Action for partition, by agreement combined and tried with a probate proceeding for the construction of a will. Trial to the court and decree in equity for plaintiffs and order in probate construing will.

Affirmed.

R Brown, of Creston, and John L. Sloane, of Des Moines, for appellant Dora Heckmann, by her successor-guardian Geo Heckmann.

John L. Sloane, of Des Moines, for appellant Lana B. Heckmann.

Sidney Johnson, of Granger, and Emmert, James & Lindgren, of Des Moines, for appellee.

Eskil C. Carlson, of Des Moines, guardian ad litem, for Dora Heckmann, appellee.

HALE Justice.

F. C Heckmann died January 19, 1926, testate, leaving surviving him Lana B. Heckmann, Dora Heckmann, and George Heckmann. His will, dated November 10, 1925, and duly admitted to probate, provides first for the payment of debts and funeral expenses, and second, bequeaths 40 acres of land to his son George. Paragraphs 3 and 4 are as follows:

" 3-All the rest, residue and remainder of my estate real and personal which I now own or may hereinafter acquire, I give and bequeath to my two daughters Lana and Dora jointly in equal shares, that is to say to each an undivided one-half thereof, and I ask that the Court shall appoint my daughter Lana Heckmann to be and to qualify as Gurdian for my daughter Dora and that Lana have and assume complete charge of her affairs and to care for her during her lifetime and after the death of said Dora all that property remaining after the last sickness and funeral charges are paid shall go and is hereby conveyed to my said daughter Lana Heckmann.

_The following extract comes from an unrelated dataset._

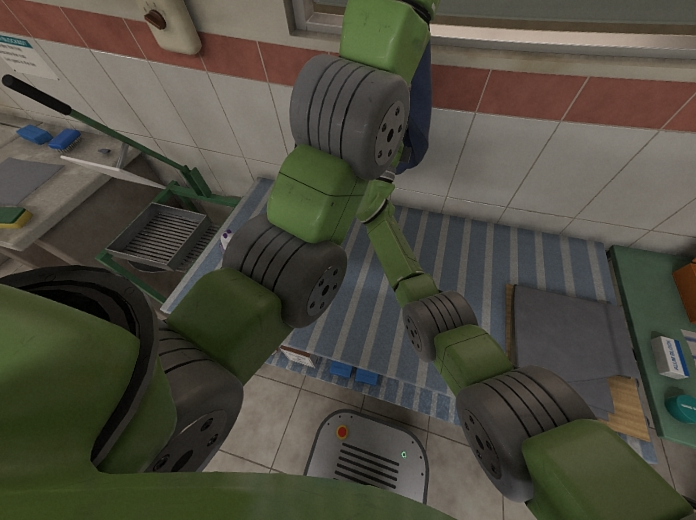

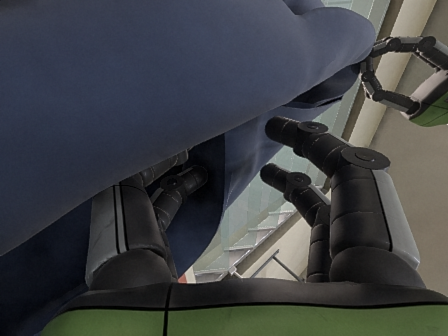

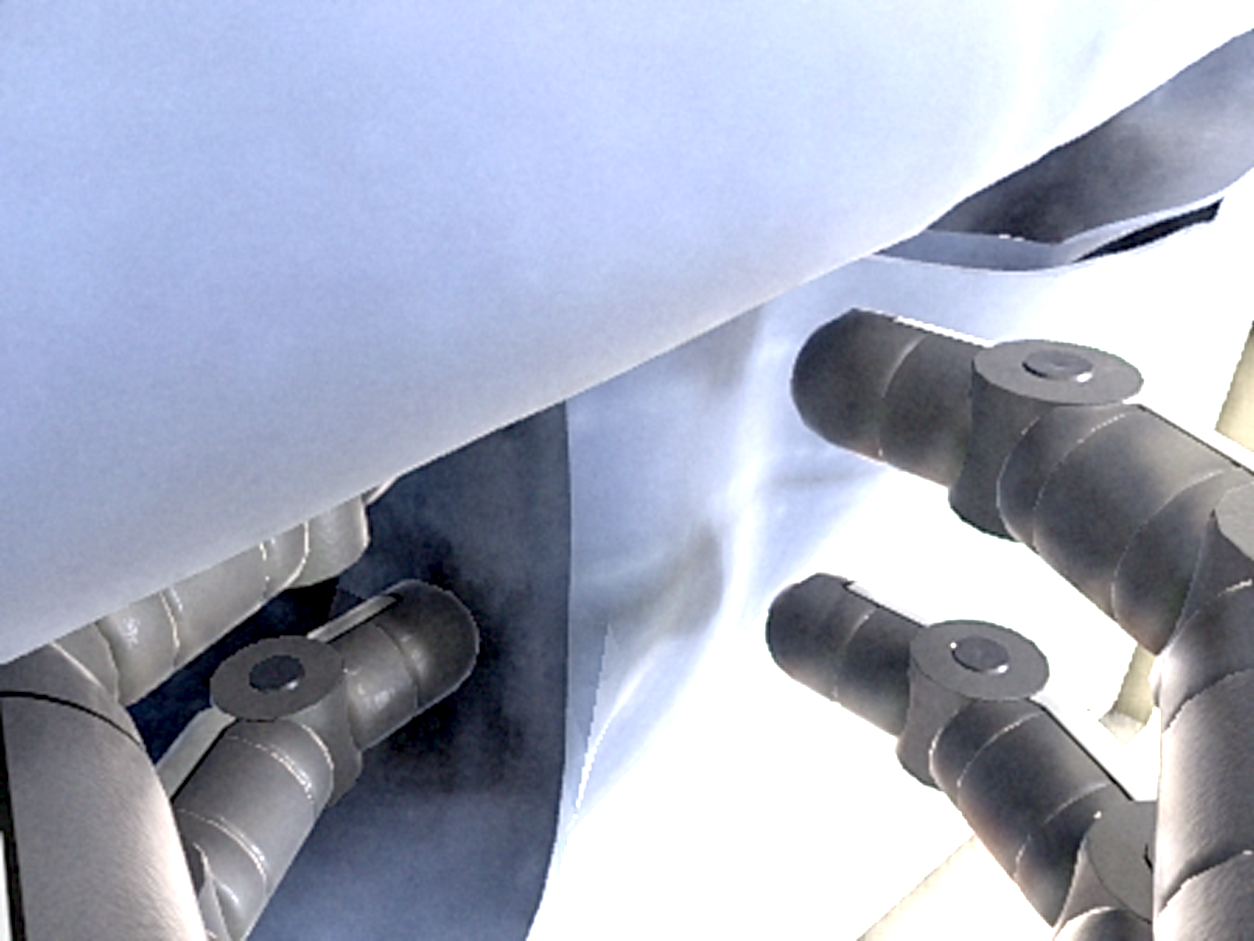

4-I name constitute and appoint my said daughter Lana Heckmann to be the Executrix of this my last will and testament and direct that no bond be required of her by any court or judge."

The land which passed under item 3 of the will consists of 140 acres. The daughter Dora is incompetent, and after her father's death she lived with her sister Lana, who had charge of the farm and also owned a farm of her own which she had purchased prior to the death of her father.

On May 29, 1931, Lana executed and delivered to W. H. Brenton, who later assigned it to the Brenton State Bank, a mortgage on real estate, including the 140-acre farm, " subject to the life estate of Dora Heckmann in and to the undivided one-half interest in and to the * * * 140 acres." This mortgage was foreclosed and decree entered March 8, 1937. Under proceedings on an application to the bankruptcy court under the Frazier-Lemke law, 11 U.S.C.A. § 203, a trustee's deed issued to the Brenton State Bank for the 140-acre farm on November 21, 1938, subject to " whatever interests Dora Heckmann may have in said property under the last will and testament of Fred C. Heckmann."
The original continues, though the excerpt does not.